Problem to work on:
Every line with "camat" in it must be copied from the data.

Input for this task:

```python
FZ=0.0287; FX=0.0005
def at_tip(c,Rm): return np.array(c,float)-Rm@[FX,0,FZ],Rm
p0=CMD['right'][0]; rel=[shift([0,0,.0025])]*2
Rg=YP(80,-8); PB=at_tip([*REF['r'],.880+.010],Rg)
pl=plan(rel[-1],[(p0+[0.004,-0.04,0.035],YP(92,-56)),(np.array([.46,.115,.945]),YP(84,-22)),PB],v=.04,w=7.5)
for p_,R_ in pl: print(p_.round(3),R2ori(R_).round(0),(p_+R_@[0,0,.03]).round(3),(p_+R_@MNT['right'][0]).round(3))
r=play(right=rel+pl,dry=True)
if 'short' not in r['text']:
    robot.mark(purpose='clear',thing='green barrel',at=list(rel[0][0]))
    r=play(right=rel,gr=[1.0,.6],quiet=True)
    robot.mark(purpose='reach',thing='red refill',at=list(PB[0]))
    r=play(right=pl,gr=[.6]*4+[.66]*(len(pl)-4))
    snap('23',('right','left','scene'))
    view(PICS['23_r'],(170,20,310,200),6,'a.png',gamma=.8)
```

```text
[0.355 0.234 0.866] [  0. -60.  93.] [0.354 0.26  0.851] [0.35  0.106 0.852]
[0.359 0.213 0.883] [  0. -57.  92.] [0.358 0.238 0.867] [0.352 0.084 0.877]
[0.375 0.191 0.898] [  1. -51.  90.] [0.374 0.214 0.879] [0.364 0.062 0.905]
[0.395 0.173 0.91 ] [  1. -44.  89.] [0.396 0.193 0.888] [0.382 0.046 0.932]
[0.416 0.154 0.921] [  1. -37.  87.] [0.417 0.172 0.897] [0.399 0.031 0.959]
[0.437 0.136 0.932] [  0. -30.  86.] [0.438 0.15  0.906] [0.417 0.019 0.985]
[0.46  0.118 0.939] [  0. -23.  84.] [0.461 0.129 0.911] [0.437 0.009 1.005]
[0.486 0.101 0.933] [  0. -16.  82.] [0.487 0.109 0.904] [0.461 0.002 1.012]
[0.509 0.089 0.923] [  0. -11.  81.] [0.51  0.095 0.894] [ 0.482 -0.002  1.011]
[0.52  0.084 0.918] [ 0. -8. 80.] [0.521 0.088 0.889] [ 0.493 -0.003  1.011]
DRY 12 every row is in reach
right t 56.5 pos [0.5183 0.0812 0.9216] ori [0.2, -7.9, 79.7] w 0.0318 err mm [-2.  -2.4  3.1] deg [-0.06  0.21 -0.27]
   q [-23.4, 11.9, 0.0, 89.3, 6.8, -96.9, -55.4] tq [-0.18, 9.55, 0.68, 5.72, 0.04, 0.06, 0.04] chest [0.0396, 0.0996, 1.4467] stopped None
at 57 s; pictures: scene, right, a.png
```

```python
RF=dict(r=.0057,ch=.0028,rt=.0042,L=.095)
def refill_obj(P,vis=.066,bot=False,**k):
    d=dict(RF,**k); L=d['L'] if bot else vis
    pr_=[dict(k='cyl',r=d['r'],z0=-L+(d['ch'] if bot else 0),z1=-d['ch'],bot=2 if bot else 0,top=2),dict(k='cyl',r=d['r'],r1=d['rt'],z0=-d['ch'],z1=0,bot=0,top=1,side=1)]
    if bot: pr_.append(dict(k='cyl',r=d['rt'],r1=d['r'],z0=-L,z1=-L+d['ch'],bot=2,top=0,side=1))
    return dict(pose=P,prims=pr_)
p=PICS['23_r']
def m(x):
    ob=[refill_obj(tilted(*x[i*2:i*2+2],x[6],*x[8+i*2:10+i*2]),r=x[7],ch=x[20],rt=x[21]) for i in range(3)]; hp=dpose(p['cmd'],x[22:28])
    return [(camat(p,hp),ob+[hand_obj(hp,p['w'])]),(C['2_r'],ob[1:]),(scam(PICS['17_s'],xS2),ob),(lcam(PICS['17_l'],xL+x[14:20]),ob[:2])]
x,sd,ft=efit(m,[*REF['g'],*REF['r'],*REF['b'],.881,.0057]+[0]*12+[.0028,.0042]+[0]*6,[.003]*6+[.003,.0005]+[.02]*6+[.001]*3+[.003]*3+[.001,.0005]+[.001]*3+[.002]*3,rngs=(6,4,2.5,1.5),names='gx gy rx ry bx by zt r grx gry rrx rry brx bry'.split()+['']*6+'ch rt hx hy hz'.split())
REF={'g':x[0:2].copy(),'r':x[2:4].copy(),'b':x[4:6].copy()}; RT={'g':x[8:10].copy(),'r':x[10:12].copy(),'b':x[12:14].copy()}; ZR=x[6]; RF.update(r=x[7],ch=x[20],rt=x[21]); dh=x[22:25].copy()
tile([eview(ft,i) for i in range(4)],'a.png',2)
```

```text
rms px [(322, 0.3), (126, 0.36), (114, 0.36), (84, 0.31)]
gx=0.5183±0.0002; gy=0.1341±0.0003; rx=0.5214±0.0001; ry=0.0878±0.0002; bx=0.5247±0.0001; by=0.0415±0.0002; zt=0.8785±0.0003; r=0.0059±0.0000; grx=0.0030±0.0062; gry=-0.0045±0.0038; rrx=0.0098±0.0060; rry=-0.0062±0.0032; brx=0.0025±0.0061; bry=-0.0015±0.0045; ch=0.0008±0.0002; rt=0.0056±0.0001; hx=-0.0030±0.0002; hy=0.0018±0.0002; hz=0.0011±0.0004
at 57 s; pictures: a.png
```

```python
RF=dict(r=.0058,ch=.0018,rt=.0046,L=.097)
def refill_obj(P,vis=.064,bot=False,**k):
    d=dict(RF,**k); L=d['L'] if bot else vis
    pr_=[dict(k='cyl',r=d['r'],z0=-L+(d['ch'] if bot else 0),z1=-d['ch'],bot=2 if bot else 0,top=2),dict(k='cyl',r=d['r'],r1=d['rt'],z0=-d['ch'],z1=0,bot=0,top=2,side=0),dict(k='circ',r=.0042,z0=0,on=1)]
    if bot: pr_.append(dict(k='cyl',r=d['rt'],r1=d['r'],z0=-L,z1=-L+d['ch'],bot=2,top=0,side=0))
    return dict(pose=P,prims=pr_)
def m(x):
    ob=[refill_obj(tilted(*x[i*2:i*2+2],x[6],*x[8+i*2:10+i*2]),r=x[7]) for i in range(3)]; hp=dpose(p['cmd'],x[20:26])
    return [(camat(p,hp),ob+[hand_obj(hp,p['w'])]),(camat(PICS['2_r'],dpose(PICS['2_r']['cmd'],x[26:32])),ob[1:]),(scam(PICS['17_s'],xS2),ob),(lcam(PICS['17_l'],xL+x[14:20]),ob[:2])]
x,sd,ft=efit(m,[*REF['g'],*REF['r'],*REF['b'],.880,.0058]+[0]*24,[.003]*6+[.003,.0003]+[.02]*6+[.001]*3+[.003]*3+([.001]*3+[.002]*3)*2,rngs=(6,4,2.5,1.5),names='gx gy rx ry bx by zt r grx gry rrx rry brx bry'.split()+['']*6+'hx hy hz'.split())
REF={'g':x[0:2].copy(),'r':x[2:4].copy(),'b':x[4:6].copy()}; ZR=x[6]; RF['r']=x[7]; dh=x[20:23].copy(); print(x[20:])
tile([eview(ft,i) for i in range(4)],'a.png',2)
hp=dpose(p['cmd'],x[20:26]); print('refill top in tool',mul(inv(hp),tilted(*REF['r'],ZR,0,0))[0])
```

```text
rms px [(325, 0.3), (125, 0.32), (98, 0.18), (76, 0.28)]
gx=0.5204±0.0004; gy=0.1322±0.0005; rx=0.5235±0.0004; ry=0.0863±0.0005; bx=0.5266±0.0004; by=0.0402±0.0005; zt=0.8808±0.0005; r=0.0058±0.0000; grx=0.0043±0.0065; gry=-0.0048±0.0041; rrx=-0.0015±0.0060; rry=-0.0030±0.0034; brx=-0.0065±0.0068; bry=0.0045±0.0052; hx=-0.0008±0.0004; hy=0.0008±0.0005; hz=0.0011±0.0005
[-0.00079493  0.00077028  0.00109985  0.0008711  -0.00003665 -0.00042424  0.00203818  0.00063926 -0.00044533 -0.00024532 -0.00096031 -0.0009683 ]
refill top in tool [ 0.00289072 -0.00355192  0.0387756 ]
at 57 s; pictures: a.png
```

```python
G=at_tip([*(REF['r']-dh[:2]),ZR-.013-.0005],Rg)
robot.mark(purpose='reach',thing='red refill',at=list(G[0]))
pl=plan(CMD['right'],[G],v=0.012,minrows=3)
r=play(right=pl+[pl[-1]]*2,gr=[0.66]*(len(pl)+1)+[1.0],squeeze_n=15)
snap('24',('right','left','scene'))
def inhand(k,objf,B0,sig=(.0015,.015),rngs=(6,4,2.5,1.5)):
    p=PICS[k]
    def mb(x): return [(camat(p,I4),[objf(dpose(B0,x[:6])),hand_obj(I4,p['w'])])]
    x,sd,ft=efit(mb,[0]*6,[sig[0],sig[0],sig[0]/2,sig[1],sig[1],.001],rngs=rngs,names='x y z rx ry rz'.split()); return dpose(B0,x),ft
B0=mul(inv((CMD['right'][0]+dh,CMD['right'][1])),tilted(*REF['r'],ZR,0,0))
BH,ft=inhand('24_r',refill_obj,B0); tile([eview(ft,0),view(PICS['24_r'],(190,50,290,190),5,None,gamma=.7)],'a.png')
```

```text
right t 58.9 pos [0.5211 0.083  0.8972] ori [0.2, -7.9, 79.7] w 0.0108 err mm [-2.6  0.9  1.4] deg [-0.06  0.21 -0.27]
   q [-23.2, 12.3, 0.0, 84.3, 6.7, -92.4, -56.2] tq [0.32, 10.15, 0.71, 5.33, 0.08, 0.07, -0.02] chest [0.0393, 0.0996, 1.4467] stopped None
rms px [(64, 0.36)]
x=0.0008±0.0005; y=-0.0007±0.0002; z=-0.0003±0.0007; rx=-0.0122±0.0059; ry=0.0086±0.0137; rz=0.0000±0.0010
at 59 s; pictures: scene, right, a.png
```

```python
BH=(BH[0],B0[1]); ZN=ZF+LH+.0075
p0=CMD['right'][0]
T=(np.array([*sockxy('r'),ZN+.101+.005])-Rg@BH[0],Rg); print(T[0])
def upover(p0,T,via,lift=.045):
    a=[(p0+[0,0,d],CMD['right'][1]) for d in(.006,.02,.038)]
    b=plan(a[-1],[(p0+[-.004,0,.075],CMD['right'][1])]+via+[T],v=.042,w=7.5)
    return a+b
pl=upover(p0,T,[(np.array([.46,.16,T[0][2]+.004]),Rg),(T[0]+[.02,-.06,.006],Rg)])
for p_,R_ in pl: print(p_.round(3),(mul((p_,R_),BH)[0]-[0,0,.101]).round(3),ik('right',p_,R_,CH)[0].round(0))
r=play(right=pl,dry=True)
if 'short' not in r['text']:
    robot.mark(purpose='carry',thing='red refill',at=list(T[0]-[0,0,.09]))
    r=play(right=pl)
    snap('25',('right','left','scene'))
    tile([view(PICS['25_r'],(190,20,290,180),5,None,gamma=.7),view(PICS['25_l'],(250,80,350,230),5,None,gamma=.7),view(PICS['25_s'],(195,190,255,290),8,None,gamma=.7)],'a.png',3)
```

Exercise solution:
    return [(camat(p,hp),ob+[hand_obj(hp,p['w'])]),(C['2_r'],ob[1:]),(scam(PICS['17_s'],xS2),ob),(lcam(PICS['17_l'],xL+x[14:20]),ob[:2])]
    return [(camat(p,hp),ob+[hand_obj(hp,p['w'])]),(camat(PICS['2_r'],dpose(PICS['2_r']['cmd'],x[26:32])),ob[1:]),(scam(PICS['17_s'],xS2),ob),(lcam(PICS['17_l'],xL+x[14:20]),ob[:2])]
    def mb(x): return [(camat(p,I4),[objf(dpose(B0,x[:6])),hand_obj(I4,p['w'])])]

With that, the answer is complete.